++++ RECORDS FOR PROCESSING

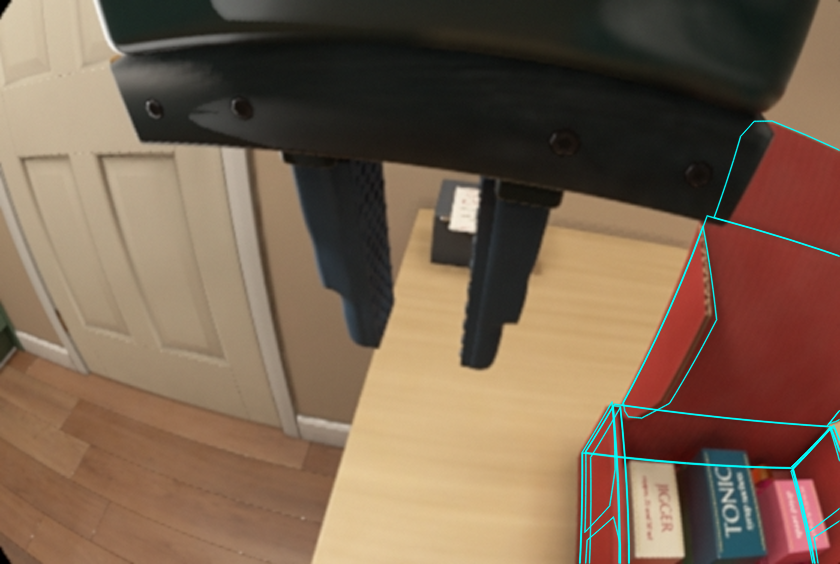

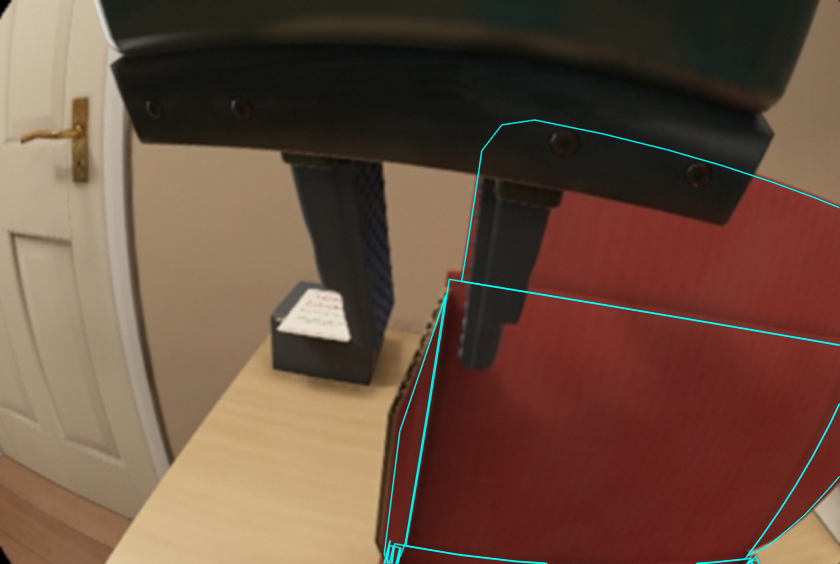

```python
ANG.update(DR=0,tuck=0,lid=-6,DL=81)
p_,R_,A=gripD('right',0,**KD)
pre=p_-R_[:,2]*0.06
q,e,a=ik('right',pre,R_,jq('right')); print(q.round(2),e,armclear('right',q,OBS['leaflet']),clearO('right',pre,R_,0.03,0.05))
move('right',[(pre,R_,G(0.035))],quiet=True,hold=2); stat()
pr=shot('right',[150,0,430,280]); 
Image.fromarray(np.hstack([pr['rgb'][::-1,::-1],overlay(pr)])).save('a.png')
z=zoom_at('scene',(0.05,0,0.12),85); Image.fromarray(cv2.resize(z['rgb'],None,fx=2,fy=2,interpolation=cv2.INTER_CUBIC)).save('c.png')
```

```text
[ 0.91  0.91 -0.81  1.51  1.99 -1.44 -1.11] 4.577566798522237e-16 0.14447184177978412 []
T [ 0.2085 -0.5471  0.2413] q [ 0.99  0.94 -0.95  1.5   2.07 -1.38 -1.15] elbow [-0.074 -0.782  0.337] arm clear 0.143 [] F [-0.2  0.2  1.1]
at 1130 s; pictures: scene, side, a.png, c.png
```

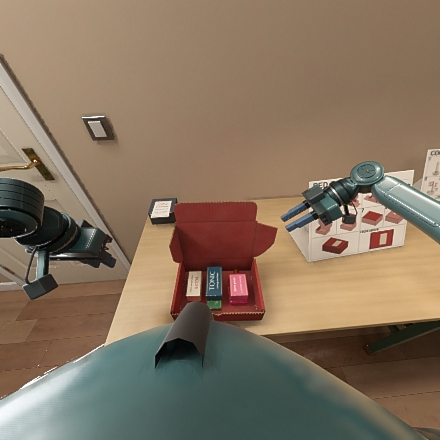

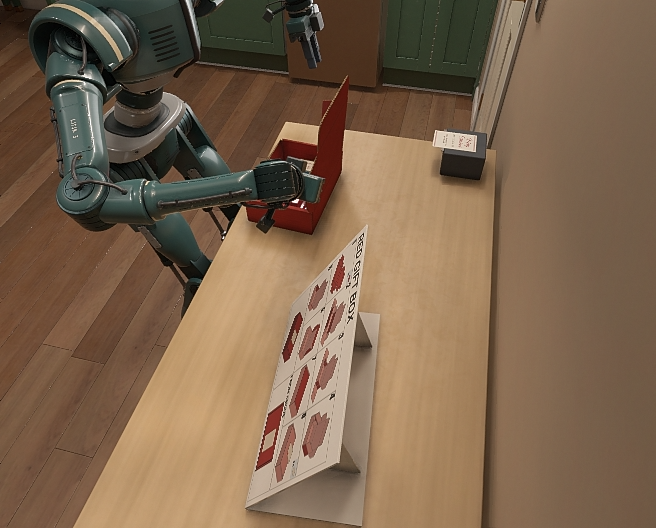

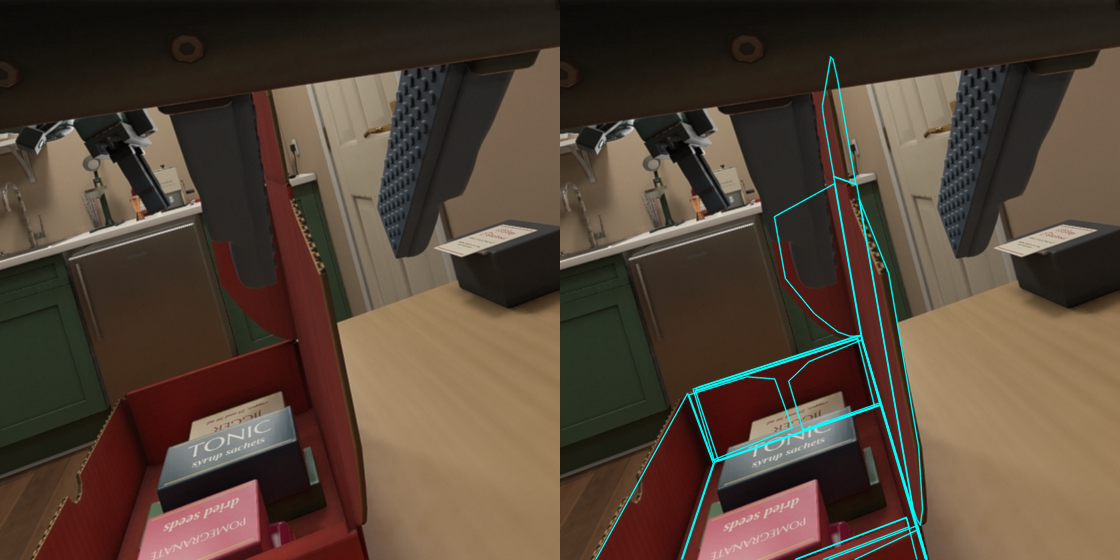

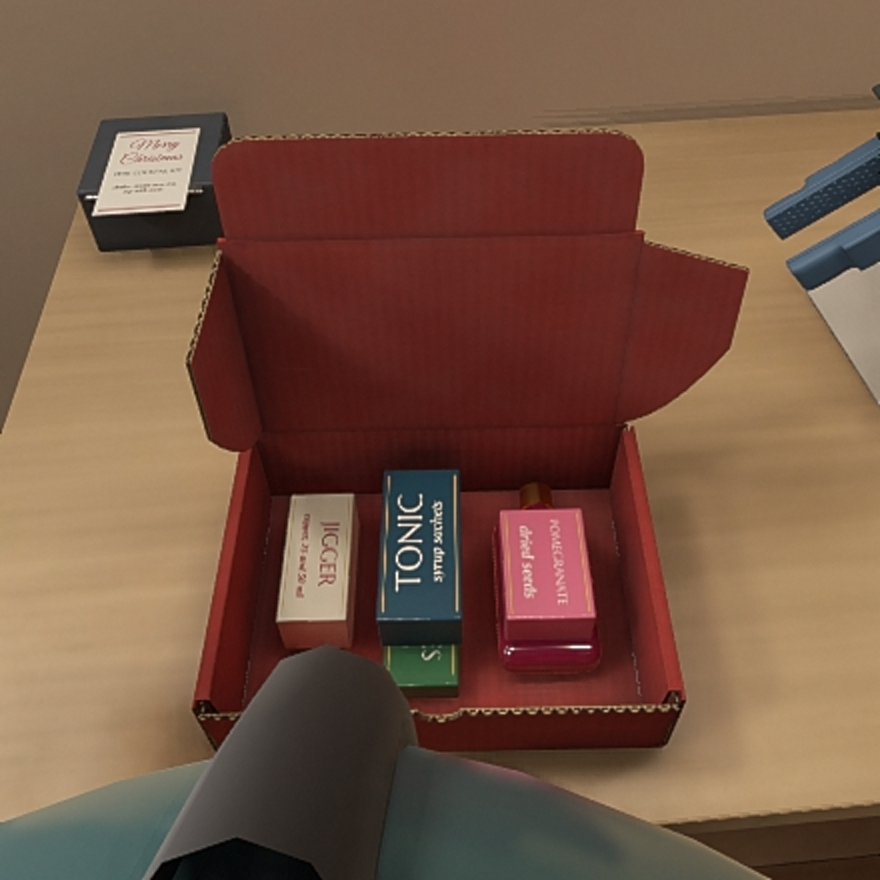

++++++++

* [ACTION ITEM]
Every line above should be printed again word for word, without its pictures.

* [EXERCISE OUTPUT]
```python
ANG.update(DR=0,tuck=0,lid=-6,DL=81)
p_,R_,A=gripD('right',0,**KD)
pre=p_-R_[:,2]*0.06
q,e,a=ik('right',pre,R_,jq('right')); print(q.round(2),e,armclear('right',q,OBS['leaflet']),clearO('right',pre,R_,0.03,0.05))
move('right',[(pre,R_,G(0.035))],quiet=True,hold=2); stat()
pr=shot('right',[150,0,430,280]); 
Image.fromarray(np.hstack([pr['rgb'][::-1,::-1],overlay(pr)])).save('a.png')
z=zoom_at('scene',(0.05,0,0.12),85); Image.fromarray(cv2.resize(z['rgb'],None,fx=2,fy=2,interpolation=cv2.INTER_CUBIC)).save('c.png')
```

```text
[ 0.91  0.91 -0.81  1.51  1.99 -1.44 -1.11] 4.577566798522237e-16 0.14447184177978412 []
T [ 0.2085 -0.5471  0.2413] q [ 0.99  0.94 -0.95  1.5   2.07 -1.38 -1.15] elbow [-0.074 -0.782  0.337] arm clear 0.143 [] F [-0.2  0.2  1.1]
at 1130 s; pictures: scene, side, a.png, c.png
```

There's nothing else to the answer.